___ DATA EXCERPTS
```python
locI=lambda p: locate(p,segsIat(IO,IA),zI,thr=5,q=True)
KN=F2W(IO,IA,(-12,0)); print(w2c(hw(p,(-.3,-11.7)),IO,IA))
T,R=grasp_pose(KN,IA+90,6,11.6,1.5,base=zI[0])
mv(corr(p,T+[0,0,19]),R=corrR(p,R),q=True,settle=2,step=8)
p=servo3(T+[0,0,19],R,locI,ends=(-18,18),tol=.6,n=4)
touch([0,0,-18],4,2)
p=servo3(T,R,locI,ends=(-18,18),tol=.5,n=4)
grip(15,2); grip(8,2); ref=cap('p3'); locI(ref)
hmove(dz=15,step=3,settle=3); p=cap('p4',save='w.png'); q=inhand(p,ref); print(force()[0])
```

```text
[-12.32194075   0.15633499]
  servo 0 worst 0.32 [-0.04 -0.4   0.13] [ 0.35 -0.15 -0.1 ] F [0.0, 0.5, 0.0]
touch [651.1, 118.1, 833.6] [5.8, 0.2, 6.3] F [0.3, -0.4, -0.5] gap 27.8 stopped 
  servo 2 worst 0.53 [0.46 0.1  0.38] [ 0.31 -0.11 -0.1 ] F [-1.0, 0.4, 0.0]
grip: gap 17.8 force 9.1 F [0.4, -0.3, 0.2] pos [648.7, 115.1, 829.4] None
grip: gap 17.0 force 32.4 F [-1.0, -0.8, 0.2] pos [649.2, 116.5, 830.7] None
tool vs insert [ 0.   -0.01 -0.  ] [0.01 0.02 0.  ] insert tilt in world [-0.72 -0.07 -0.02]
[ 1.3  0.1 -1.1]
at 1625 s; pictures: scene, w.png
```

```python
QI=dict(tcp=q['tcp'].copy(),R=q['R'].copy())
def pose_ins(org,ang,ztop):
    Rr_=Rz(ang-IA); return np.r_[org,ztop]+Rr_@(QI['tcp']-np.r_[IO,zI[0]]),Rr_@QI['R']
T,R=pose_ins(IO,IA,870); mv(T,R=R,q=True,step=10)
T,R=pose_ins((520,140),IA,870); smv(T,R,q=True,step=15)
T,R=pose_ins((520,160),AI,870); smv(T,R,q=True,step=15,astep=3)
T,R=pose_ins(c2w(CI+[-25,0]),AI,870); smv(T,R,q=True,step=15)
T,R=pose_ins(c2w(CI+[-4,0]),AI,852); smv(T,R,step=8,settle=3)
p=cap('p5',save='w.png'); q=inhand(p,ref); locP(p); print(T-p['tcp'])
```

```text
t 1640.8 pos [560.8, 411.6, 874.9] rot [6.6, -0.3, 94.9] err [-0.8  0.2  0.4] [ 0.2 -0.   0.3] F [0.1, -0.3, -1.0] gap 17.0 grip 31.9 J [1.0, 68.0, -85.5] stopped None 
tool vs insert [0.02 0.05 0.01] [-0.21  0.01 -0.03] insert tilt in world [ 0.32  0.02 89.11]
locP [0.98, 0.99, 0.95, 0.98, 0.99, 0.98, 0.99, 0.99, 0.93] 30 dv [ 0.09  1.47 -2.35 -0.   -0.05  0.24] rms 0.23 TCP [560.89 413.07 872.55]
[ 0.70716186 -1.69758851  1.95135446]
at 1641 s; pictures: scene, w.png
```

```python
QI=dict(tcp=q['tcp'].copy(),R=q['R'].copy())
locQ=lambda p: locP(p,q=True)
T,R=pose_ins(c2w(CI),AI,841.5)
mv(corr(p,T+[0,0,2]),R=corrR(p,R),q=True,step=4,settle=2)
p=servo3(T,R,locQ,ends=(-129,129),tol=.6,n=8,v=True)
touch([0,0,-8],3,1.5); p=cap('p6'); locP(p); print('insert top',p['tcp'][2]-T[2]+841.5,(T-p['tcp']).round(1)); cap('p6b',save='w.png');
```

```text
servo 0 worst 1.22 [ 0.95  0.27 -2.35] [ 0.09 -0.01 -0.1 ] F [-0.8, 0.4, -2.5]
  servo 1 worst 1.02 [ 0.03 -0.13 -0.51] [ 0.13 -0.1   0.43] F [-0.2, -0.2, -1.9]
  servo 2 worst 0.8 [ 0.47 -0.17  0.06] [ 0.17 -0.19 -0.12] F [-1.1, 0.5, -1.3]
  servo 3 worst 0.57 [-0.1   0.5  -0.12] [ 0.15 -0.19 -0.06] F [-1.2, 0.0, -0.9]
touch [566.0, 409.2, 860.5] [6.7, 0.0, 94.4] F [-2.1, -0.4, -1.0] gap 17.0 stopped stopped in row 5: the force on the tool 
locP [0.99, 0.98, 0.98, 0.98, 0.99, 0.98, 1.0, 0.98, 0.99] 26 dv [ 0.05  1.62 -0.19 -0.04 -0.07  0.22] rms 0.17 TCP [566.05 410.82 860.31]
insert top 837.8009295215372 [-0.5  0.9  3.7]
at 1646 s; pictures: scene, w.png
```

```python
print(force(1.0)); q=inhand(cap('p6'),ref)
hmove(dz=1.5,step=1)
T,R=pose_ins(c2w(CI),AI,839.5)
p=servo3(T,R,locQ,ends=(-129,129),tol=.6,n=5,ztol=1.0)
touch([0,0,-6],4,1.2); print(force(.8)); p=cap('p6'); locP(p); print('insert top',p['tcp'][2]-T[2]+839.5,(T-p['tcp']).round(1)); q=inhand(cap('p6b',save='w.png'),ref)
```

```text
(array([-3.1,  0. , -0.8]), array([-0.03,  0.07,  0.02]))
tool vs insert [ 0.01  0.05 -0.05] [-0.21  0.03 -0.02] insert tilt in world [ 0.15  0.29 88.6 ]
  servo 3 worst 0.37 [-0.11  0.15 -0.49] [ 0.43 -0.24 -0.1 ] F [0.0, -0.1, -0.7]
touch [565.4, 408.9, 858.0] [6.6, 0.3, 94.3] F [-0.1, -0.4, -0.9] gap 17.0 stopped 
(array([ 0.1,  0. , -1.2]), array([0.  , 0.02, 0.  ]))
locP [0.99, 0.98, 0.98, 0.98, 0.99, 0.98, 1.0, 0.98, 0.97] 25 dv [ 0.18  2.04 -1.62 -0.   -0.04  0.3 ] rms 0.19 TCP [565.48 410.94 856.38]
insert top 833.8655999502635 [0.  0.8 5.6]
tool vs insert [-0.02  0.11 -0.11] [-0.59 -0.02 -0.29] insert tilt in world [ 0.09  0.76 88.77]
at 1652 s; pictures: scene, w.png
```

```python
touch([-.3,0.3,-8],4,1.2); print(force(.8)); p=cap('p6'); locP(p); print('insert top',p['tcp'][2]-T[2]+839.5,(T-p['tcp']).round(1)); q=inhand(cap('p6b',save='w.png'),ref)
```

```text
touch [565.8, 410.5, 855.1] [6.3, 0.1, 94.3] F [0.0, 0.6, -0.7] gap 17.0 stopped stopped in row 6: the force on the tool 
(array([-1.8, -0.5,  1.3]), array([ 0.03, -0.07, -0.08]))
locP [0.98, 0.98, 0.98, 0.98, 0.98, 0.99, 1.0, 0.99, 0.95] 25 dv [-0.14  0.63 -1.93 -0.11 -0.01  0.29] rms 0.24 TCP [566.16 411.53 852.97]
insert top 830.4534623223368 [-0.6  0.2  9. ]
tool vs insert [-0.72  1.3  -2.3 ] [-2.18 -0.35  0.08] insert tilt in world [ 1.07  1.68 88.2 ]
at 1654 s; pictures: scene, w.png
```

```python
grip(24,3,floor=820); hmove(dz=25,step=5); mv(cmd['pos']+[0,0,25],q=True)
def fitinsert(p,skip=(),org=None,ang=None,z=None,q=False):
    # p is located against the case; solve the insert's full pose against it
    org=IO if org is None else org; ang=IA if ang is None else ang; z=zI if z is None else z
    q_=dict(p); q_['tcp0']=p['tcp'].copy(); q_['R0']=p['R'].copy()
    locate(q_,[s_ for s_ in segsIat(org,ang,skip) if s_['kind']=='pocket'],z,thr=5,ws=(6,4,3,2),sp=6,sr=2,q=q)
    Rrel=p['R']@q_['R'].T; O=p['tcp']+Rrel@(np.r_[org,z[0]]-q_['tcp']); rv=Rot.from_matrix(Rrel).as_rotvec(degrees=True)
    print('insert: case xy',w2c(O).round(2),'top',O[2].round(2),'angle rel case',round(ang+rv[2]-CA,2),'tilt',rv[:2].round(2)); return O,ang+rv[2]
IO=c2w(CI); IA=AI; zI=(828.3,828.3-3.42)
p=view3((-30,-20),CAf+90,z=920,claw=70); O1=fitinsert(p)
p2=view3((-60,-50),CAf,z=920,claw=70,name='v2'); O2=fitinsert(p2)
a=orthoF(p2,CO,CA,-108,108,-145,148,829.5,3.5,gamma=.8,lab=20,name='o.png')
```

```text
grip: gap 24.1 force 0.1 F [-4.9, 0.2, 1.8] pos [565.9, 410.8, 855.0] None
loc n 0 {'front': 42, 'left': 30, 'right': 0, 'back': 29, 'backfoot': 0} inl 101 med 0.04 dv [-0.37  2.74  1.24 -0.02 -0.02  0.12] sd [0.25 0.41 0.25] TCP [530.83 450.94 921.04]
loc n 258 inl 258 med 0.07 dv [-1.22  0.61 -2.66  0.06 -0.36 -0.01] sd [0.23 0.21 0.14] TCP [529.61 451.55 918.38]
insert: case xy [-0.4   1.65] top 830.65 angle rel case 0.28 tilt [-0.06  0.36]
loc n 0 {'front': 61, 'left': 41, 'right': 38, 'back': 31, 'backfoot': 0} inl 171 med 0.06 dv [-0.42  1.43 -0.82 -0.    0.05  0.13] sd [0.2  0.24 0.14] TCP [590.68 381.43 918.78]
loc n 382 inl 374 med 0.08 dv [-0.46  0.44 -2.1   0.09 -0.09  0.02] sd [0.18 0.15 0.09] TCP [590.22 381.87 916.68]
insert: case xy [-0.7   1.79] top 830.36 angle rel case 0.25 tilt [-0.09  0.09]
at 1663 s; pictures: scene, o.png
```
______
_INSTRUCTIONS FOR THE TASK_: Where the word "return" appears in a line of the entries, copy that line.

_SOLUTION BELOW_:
    Rr_=Rz(ang-IA); return np.r_[org,ztop]+Rr_@(QI['tcp']-np.r_[IO,zI[0]]),Rr_@QI['R']
    print('insert: case xy',w2c(O).round(2),'top',O[2].round(2),'angle rel case',round(ang+rv[2]-CA,2),'tilt',rv[:2].round(2)); return O,ang+rv[2]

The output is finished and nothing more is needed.